Friday 17 January 2014

Net neutrality a grand opera for punk geeks

This is the kind of image you see on stories in IT magazines that deal with this thing that's happening in the United States called "net neutrality". Freedom is apparently under threat in the US because "a federal appeals court ruled Tuesday" that internet providers could "[restrict] speeds or even [block] visits to different sites". The case was brought to the Federal Communications Commission by ISP Verizon, which also produces content. Now it's had a win although the story is not over it would seem.

I read a BuzzFeed story about this a couple of days ago which put the nutgraf - the paragraph that actually explained the situation - right at the end of the story. This kind of editing is symptomatic of the coverage of net neutrality because it shows that there is a big readership who are already in-the-know about the issue. What I also see is that that readership is also very much of a single mind in the matter. As in the case of publishers - of books, music or movies and TV - in the minds of these people you've got big, evil corporations arrayed against the serried ranks of virtuous punk geek ninjas. An uneven fight, it would seem, but there have been wins for the underdogs, for example getting SOPA killed in Congress.

The blogpost linked to above dates from January 2012, which shows how long this war has been going on. Net neutrality is just the most recent skirmish in a protracted battle between Darth Vader and Luke Skywalker - if you get the drift.

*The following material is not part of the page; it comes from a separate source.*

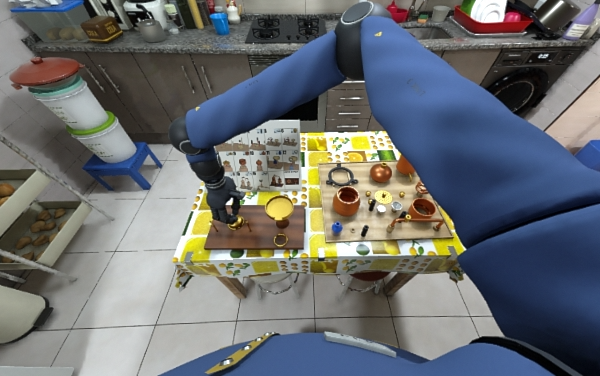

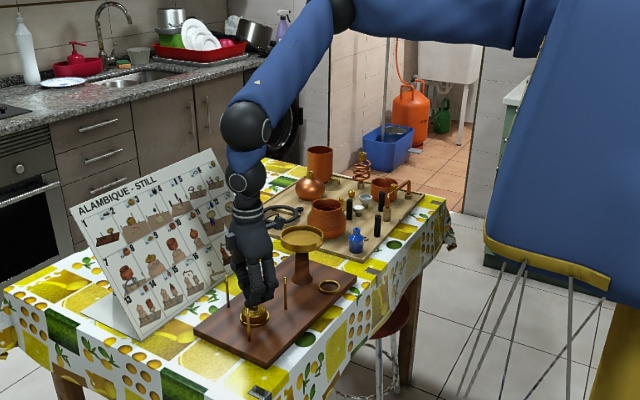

The thing is that net neutrality is only a US issue. I think that the situation differs in Australia because here the ISPs are not so deeply involved in content as they are Stateside, so there's less incentive for them to get bolshy with the punk geeks and their legions of greedy vassals - the regular people out in the community who use the innovations created by the geeks to source their content without paying for it. That's my take anyway. I would be happy to be able to read more on net neutrality from an Australian perspective. When HootSuite started to ask for payment in order for the user to avoid sticky ads in their tweetstream, I switched to TweetDeck. But I wonder if there might not be a way to use the demise of net neutrality to do some good. ISPs might be able to charge more for certain websites and then funnel some of that income off to the actual content creators, for example. Maybe this grand opera for propeller heads is not such a bad thing after all.